Monday, September 3, 2012

According to James Madison, why does America have a republic instead of pure democracy?

In his essay "Federalist No. 10," James Madison lays out his feelings about direct democracies and republican governments. In this essay, he describes his arguments for the benefits of a republic—which the United States has—over that of a pure democracy and defends the notion as described in the Constitution, which was written only two months earlier. Madison contends that the country was built as a republic because a pure democracy would lead to too many problems in a nation the size of the United States.
First off, Madison writes that a pure democracy, where the people rule directly, would have "no cure for the mischiefs of faction." In other words, people would make decisions based too much on self-interest, or the interests of their specific group, and not for the greater good of the country as a whole. Specifically, Madison was concerned that the unpropertied class might work to take and redistribute the property of the propertied class if left unchecked by representatives. More generally, Madison argues, by electing representatives, our leaders will hopefully make decisions based on the wisdom and love of country for which they were elected, something that the general populace might lack.
Madison continues to argue the virtue of a representative government in a large republic.
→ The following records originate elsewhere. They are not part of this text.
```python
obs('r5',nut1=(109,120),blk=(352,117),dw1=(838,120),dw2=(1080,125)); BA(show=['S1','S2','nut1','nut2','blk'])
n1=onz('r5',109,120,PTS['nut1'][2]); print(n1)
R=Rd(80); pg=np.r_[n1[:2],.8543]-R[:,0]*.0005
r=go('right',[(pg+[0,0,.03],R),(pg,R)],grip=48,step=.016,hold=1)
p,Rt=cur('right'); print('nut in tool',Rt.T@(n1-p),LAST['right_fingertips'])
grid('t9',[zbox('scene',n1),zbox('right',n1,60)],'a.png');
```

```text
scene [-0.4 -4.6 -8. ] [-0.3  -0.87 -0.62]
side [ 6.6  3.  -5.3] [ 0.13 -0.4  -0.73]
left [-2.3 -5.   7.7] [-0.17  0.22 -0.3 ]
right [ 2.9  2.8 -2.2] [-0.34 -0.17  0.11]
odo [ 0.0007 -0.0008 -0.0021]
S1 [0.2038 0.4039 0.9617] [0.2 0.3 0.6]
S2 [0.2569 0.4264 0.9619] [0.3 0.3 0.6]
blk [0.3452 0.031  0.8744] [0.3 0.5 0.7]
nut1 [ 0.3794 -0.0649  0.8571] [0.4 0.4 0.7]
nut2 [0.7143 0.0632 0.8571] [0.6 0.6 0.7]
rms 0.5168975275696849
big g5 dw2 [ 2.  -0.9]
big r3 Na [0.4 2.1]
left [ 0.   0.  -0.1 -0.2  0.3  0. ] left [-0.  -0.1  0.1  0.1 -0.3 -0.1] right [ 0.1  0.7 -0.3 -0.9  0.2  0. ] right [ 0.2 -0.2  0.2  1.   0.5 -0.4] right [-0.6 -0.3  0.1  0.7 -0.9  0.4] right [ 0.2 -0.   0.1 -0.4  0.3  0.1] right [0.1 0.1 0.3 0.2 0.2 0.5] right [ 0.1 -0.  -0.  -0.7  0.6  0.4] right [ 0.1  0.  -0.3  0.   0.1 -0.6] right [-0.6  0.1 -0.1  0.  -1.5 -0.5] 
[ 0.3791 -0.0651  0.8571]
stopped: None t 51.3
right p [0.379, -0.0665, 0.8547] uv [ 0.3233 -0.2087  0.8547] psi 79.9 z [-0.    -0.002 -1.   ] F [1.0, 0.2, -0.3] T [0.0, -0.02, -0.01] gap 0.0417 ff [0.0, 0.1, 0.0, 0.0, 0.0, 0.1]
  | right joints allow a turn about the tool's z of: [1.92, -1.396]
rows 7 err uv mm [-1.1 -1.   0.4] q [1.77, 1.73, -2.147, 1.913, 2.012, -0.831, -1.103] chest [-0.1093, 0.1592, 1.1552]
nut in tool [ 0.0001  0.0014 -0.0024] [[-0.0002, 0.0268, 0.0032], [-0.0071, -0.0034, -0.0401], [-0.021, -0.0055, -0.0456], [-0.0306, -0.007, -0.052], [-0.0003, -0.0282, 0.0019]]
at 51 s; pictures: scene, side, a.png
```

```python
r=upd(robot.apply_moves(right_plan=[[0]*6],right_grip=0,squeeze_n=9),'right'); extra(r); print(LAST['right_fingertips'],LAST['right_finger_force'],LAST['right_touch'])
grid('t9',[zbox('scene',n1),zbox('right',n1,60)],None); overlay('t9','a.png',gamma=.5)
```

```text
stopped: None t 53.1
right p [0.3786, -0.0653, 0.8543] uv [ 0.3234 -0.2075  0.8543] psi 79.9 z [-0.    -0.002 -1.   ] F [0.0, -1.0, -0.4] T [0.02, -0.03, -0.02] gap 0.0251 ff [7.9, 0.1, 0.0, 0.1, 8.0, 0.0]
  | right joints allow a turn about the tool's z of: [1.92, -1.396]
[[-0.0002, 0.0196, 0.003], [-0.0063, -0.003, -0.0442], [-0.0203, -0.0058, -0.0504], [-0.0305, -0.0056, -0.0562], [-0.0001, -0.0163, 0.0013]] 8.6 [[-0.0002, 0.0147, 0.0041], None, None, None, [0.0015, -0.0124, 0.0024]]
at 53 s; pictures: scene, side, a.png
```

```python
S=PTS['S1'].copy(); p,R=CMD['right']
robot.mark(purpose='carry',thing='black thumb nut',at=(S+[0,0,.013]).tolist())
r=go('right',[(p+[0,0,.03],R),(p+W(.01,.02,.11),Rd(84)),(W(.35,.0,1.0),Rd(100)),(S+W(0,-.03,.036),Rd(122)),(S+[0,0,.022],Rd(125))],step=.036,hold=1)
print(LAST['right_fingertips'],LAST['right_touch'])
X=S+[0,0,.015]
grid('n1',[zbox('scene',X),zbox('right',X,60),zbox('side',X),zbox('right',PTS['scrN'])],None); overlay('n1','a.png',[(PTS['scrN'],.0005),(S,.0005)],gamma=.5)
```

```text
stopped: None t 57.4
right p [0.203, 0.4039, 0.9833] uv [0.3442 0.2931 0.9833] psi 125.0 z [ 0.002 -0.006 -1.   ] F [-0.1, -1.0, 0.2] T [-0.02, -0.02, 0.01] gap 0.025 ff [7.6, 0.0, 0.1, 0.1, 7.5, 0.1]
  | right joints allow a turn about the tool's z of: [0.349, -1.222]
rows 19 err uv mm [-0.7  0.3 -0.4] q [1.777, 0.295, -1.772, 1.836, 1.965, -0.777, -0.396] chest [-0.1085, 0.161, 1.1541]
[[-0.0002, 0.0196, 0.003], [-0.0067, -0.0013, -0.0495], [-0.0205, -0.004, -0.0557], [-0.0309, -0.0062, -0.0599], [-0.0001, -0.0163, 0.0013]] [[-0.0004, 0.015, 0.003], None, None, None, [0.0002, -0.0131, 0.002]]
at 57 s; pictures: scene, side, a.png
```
Unlike a small democracy, in a large republic such as the United States, representatives can

extend [their] sphere, and you take in a greater variety of parties and interests; you make it less probable that a majority of the whole will have a common motive to invade the rights of other citizens; or if such a common motive exists, it will be more difficult for all who feel it to discover their own strength, and to act in unison with each other.

So it is clear from his writing that James Madison supported the representative republic as laid out in the Constitution. He thought the form of government to be more sustainable over the long run and suitable for a country with the size and composition of the young United States.